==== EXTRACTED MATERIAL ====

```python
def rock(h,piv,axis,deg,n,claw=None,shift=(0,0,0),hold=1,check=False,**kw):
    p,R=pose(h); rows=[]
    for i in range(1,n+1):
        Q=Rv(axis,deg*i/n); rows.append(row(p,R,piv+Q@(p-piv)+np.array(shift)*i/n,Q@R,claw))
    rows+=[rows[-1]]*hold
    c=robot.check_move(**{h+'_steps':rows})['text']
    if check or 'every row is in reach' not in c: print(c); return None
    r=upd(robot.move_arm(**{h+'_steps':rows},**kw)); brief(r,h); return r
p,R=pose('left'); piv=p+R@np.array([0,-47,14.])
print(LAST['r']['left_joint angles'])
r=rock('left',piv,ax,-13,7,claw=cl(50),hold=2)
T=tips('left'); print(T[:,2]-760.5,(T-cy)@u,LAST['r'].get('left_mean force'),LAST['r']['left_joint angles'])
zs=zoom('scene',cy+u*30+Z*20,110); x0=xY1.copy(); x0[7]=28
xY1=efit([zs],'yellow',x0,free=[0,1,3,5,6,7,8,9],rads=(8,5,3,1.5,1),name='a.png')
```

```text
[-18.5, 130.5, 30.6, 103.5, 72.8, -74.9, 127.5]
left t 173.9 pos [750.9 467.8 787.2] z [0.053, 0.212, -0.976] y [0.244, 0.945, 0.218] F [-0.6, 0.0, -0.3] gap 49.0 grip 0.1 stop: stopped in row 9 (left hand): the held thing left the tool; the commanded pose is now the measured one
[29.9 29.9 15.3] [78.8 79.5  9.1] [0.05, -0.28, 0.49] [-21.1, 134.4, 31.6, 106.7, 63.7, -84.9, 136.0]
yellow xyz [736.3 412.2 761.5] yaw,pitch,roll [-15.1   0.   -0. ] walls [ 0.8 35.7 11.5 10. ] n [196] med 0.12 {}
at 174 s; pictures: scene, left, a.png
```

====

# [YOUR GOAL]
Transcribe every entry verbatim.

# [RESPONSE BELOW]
```python
def rock(h,piv,axis,deg,n,claw=None,shift=(0,0,0),hold=1,check=False,**kw):
    p,R=pose(h); rows=[]
    for i in range(1,n+1):
        Q=Rv(axis,deg*i/n); rows.append(row(p,R,piv+Q@(p-piv)+np.array(shift)*i/n,Q@R,claw))
    rows+=[rows[-1]]*hold
    c=robot.check_move(**{h+'_steps':rows})['text']
    if check or 'every row is in reach' not in c: print(c); return None
    r=upd(robot.move_arm(**{h+'_steps':rows},**kw)); brief(r,h); return r
p,R=pose('left'); piv=p+R@np.array([0,-47,14.])
print(LAST['r']['left_joint angles'])
r=rock('left',piv,ax,-13,7,claw=cl(50),hold=2)
T=tips('left'); print(T[:,2]-760.5,(T-cy)@u,LAST['r'].get('left_mean force'),LAST['r']['left_joint angles'])
zs=zoom('scene',cy+u*30+Z*20,110); x0=xY1.copy(); x0[7]=28
xY1=efit([zs],'yellow',x0,free=[0,1,3,5,6,7,8,9],rads=(8,5,3,1.5,1),name='a.png')
```

```text
[-18.5, 130.5, 30.6, 103.5, 72.8, -74.9, 127.5]
left t 173.9 pos [750.9 467.8 787.2] z [0.053, 0.212, -0.976] y [0.244, 0.945, 0.218] F [-0.6, 0.0, -0.3] gap 49.0 grip 0.1 stop: stopped in row 9 (left hand): the held thing left the tool; the commanded pose is now the measured one
[29.9 29.9 15.3] [78.8 79.5  9.1] [0.05, -0.28, 0.49] [-21.1, 134.4, 31.6, 106.7, 63.7, -84.9, 136.0]
yellow xyz [736.3 412.2 761.5] yaw,pitch,roll [-15.1   0.   -0. ] walls [ 0.8 35.7 11.5 10. ] n [196] med 0.12 {}
at 174 s; pictures: scene, left, a.png
```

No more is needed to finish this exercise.